The sum of the parts, for us, is the fact that we rank for thousands of keywords and #1 for some of the most sought-after keywords. We do this because we ship. We publish. Frequently. And we know that sometimes we can’t let perfect be the enemy of good.

Fear #3: I’m afraid that if I don’t write the posts myself, I’m somehow undermining the “spirit” of content marketing

This is the common misconception when partnering with us. We shouldn’t replace, we should complement you or your copywriting team. I always encourage business owners to still blog once in awhile, even if they outsource their blogging to us or a freelancer. People often get hung up on the fact that they should do all the blogging themselves. Test this hypothesis. If you’re blogging to raise awareness, grow your SEO footprint and/or maintain a consistent level of content to repurpose across your marketing channels, measure to see whether it matters if you blog or someone else blogs.

And here’s a dirty secret, CEOs and business leaders use ghost writers all the time. I spoke to someone at PartnerCon last night who uses ghost writers for his blog entries.

Don’t get me wrong, I think that there’s a lot of value in creating content yourself. But at the same time, your time is limited. Write your own blog posts, outsource a couple, and see what posts provide the most value for you, your time, and your business.

It’s odd that people preach the importance of writing your own content, but are totally fine with outsourcing their brand, logo, or website design to a third-party. Your words and your image are equally important. Yet, we’ll freely outsource our design and feel guilty if we outsource our content. I’ll never understand this.

Fear #4: I’m not ready to start blogging without a strategy

I was talking with a PartnerCon attendee, Julian Mills. He mentioned that he just started blogging. His strategy? Writing blogs that answer common questions or address common search terms for his business. That’s it. He’s an Infusionsoft expert based in the United Kingdom. He wrote a blog post entitled “Buy Infusionsoft UK”. The post provides helpful considerations when buying Infusionsoft software. It’s not long, it’s not filled with tons of pictures, graphs, infographics, videos, etc., and guess what? Search “buy infusionsoft” in Google and he’s on the first page of organic results.

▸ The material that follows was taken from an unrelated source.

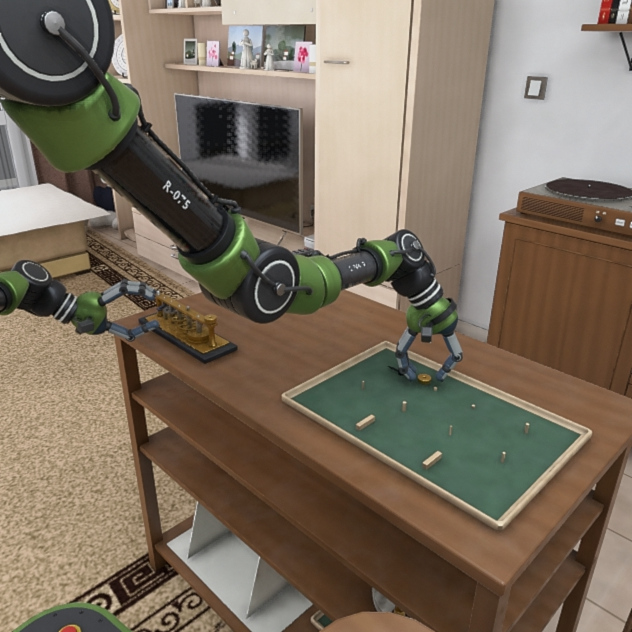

He didn’t obsess over all the analytics related to a keyword. He didn’t overthink it. He knew that people search “buy infusionsoft,” so he wrote a post on it.

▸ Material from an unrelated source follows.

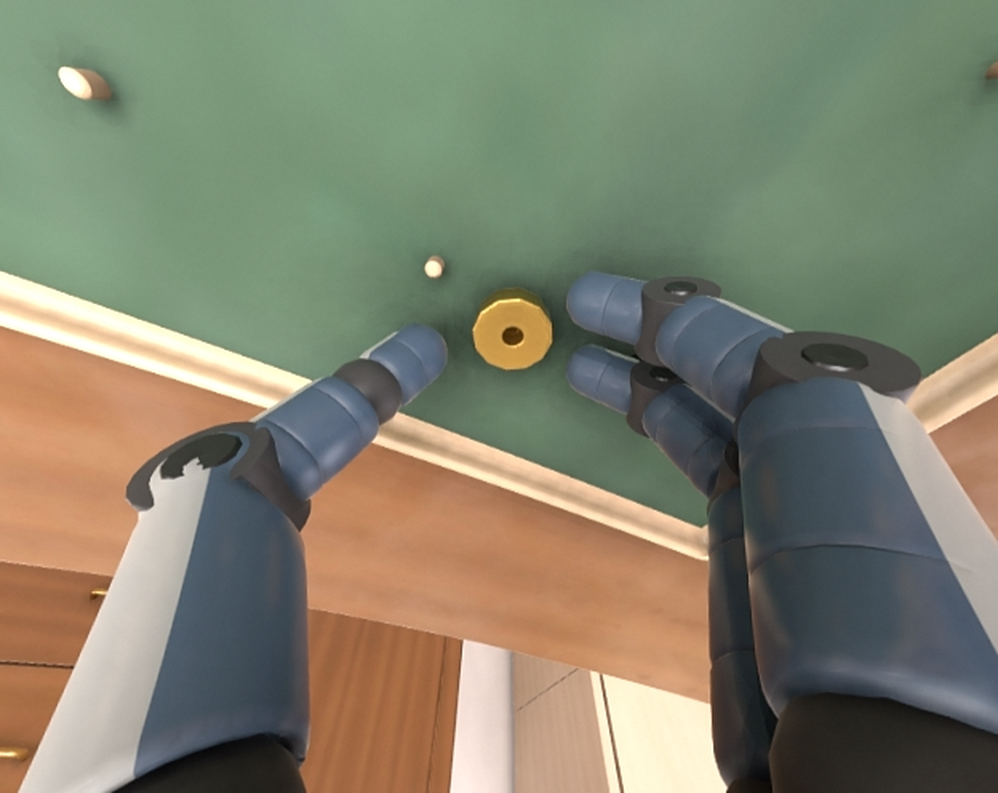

Sometimes the best strategy is DO. It’s easy to use potential pitfalls of blogging as an excuse not to blog or get started. I know, it’s scary to start. But you’ll be in a completely different mindset once you start publishing and doing. You can adjust course, see the quantitative progress, repurpose content across other channels, the list goes on and on when you start blogging. But the list doesn’t start without first doing.